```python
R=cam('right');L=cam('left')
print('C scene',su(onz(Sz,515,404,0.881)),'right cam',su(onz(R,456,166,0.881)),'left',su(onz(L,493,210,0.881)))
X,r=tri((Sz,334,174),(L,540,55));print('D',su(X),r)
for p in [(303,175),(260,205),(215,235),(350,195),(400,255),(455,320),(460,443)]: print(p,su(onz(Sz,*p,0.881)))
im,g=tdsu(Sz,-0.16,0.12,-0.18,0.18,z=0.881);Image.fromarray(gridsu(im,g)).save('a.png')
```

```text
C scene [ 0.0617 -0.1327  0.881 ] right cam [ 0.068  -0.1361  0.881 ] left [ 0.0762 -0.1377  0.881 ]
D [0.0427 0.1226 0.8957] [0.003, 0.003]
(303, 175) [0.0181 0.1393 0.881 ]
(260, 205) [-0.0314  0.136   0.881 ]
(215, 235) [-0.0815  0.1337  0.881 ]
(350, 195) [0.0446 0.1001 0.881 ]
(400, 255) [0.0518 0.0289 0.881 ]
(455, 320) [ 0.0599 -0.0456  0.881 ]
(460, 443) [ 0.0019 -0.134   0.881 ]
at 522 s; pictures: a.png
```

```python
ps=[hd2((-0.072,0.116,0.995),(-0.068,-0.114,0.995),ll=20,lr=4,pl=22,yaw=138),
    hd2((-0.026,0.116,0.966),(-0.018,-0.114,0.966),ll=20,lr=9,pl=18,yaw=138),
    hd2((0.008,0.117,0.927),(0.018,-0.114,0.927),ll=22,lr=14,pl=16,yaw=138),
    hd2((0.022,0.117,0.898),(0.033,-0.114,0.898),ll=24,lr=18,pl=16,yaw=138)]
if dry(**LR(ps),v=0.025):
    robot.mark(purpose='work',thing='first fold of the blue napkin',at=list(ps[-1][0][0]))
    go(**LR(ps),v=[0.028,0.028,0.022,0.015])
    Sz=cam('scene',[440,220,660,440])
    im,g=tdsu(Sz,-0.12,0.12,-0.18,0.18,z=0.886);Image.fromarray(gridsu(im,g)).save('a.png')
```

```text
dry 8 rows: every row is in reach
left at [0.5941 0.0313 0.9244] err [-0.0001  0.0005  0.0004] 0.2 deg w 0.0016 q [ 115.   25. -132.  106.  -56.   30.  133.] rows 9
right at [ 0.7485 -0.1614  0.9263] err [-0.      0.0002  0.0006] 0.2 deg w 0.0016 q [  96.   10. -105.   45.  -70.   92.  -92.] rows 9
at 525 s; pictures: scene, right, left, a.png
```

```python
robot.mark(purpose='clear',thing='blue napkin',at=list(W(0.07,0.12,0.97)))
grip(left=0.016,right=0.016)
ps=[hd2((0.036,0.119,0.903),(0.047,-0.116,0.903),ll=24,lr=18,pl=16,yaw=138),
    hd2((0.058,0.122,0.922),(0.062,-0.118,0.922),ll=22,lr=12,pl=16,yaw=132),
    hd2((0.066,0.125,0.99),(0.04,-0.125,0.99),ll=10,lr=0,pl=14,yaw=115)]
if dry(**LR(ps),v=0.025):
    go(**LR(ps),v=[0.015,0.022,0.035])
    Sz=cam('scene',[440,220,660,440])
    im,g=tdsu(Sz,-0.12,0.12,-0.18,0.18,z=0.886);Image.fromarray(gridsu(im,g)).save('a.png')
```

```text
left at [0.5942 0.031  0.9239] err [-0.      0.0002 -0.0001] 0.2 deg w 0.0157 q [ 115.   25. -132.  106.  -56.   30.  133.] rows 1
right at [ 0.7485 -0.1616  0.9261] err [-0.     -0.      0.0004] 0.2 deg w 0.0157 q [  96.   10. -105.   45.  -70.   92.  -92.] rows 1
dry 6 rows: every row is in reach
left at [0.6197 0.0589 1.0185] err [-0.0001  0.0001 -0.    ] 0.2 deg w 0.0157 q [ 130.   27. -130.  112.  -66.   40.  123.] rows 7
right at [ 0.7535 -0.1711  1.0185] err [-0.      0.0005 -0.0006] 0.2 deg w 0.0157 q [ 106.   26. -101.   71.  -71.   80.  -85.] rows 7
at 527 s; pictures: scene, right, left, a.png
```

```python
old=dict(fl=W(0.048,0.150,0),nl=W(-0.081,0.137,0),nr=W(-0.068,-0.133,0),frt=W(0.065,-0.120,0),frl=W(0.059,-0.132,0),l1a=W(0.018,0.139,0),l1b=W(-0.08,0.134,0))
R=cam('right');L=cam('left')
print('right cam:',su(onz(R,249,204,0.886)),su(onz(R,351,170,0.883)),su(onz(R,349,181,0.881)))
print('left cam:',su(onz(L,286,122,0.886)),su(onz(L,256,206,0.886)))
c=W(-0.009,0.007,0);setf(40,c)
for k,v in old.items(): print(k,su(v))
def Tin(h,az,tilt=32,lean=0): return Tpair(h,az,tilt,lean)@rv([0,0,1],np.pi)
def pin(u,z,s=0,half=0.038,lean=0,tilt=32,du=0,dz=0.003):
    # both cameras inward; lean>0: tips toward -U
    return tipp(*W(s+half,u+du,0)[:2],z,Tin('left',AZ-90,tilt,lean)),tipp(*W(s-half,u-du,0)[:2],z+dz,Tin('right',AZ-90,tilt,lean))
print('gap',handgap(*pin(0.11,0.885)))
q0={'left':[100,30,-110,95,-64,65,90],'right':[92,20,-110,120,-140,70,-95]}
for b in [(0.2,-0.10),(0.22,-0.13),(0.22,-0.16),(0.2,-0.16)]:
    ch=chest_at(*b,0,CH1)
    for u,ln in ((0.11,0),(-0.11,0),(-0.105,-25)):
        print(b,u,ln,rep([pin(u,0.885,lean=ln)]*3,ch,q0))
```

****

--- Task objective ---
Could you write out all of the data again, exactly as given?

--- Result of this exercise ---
```python
R=cam('right');L=cam('left')
print('C scene',su(onz(Sz,515,404,0.881)),'right cam',su(onz(R,456,166,0.881)),'left',su(onz(L,493,210,0.881)))
X,r=tri((Sz,334,174),(L,540,55));print('D',su(X),r)
for p in [(303,175),(260,205),(215,235),(350,195),(400,255),(455,320),(460,443)]: print(p,su(onz(Sz,*p,0.881)))
im,g=tdsu(Sz,-0.16,0.12,-0.18,0.18,z=0.881);Image.fromarray(gridsu(im,g)).save('a.png')
```

```text
C scene [ 0.0617 -0.1327  0.881 ] right cam [ 0.068  -0.1361  0.881 ] left [ 0.0762 -0.1377  0.881 ]
D [0.0427 0.1226 0.8957] [0.003, 0.003]
(303, 175) [0.0181 0.1393 0.881 ]
(260, 205) [-0.0314  0.136   0.881 ]
(215, 235) [-0.0815  0.1337  0.881 ]
(350, 195) [0.0446 0.1001 0.881 ]
(400, 255) [0.0518 0.0289 0.881 ]
(455, 320) [ 0.0599 -0.0456  0.881 ]
(460, 443) [ 0.0019 -0.134   0.881 ]
at 522 s; pictures: a.png
```

```python
ps=[hd2((-0.072,0.116,0.995),(-0.068,-0.114,0.995),ll=20,lr=4,pl=22,yaw=138),
    hd2((-0.026,0.116,0.966),(-0.018,-0.114,0.966),ll=20,lr=9,pl=18,yaw=138),
    hd2((0.008,0.117,0.927),(0.018,-0.114,0.927),ll=22,lr=14,pl=16,yaw=138),
    hd2((0.022,0.117,0.898),(0.033,-0.114,0.898),ll=24,lr=18,pl=16,yaw=138)]
if dry(**LR(ps),v=0.025):
    robot.mark(purpose='work',thing='first fold of the blue napkin',at=list(ps[-1][0][0]))
    go(**LR(ps),v=[0.028,0.028,0.022,0.015])
    Sz=cam('scene',[440,220,660,440])
    im,g=tdsu(Sz,-0.12,0.12,-0.18,0.18,z=0.886);Image.fromarray(gridsu(im,g)).save('a.png')
```

```text
dry 8 rows: every row is in reach
left at [0.5941 0.0313 0.9244] err [-0.0001  0.0005  0.0004] 0.2 deg w 0.0016 q [ 115.   25. -132.  106.  -56.   30.  133.] rows 9
right at [ 0.7485 -0.1614  0.9263] err [-0.      0.0002  0.0006] 0.2 deg w 0.0016 q [  96.   10. -105.   45.  -70.   92.  -92.] rows 9
at 525 s; pictures: scene, right, left, a.png
```

```python
robot.mark(purpose='clear',thing='blue napkin',at=list(W(0.07,0.12,0.97)))
grip(left=0.016,right=0.016)
ps=[hd2((0.036,0.119,0.903),(0.047,-0.116,0.903),ll=24,lr=18,pl=16,yaw=138),
    hd2((0.058,0.122,0.922),(0.062,-0.118,0.922),ll=22,lr=12,pl=16,yaw=132),
    hd2((0.066,0.125,0.99),(0.04,-0.125,0.99),ll=10,lr=0,pl=14,yaw=115)]
if dry(**LR(ps),v=0.025):
    go(**LR(ps),v=[0.015,0.022,0.035])
    Sz=cam('scene',[440,220,660,440])
    im,g=tdsu(Sz,-0.12,0.12,-0.18,0.18,z=0.886);Image.fromarray(gridsu(im,g)).save('a.png')
```

```text
left at [0.5942 0.031  0.9239] err [-0.      0.0002 -0.0001] 0.2 deg w 0.0157 q [ 115.   25. -132.  106.  -56.   30.  133.] rows 1
right at [ 0.7485 -0.1616  0.9261] err [-0.     -0.      0.0004] 0.2 deg w 0.0157 q [  96.   10. -105.   45.  -70.   92.  -92.] rows 1
dry 6 rows: every row is in reach
left at [0.6197 0.0589 1.0185] err [-0.0001  0.0001 -0.    ] 0.2 deg w 0.0157 q [ 130.   27. -130.  112.  -66.   40.  123.] rows 7
right at [ 0.7535 -0.1711  1.0185] err [-0.      0.0005 -0.0006] 0.2 deg w 0.0157 q [ 106.   26. -101.   71.  -71.   80.  -85.] rows 7
at 527 s; pictures: scene, right, left, a.png
```

```python
old=dict(fl=W(0.048,0.150,0),nl=W(-0.081,0.137,0),nr=W(-0.068,-0.133,0),frt=W(0.065,-0.120,0),frl=W(0.059,-0.132,0),l1a=W(0.018,0.139,0),l1b=W(-0.08,0.134,0))
R=cam('right');L=cam('left')
print('right cam:',su(onz(R,249,204,0.886)),su(onz(R,351,170,0.883)),su(onz(R,349,181,0.881)))
print('left cam:',su(onz(L,286,122,0.886)),su(onz(L,256,206,0.886)))
c=W(-0.009,0.007,0);setf(40,c)
for k,v in old.items(): print(k,su(v))
def Tin(h,az,tilt=32,lean=0): return Tpair(h,az,tilt,lean)@rv([0,0,1],np.pi)
def pin(u,z,s=0,half=0.038,lean=0,tilt=32,du=0,dz=0.003):
    # both cameras inward; lean>0: tips toward -U
    return tipp(*W(s+half,u+du,0)[:2],z,Tin('left',AZ-90,tilt,lean)),tipp(*W(s-half,u-du,0)[:2],z+dz,Tin('right',AZ-90,tilt,lean))
print('gap',handgap(*pin(0.11,0.885)))
q0={'left':[100,30,-110,95,-64,65,90],'right':[92,20,-110,120,-140,70,-95]}
for b in [(0.2,-0.10),(0.22,-0.13),(0.22,-0.16),(0.2,-0.16)]:
    ch=chest_at(*b,0,CH1)
    for u,ln in ((0.11,0),(-0.11,0),(-0.105,-25)):
        print(b,u,ln,rep([pin(u,0.885,lean=ln)]*3,ch,q0))
```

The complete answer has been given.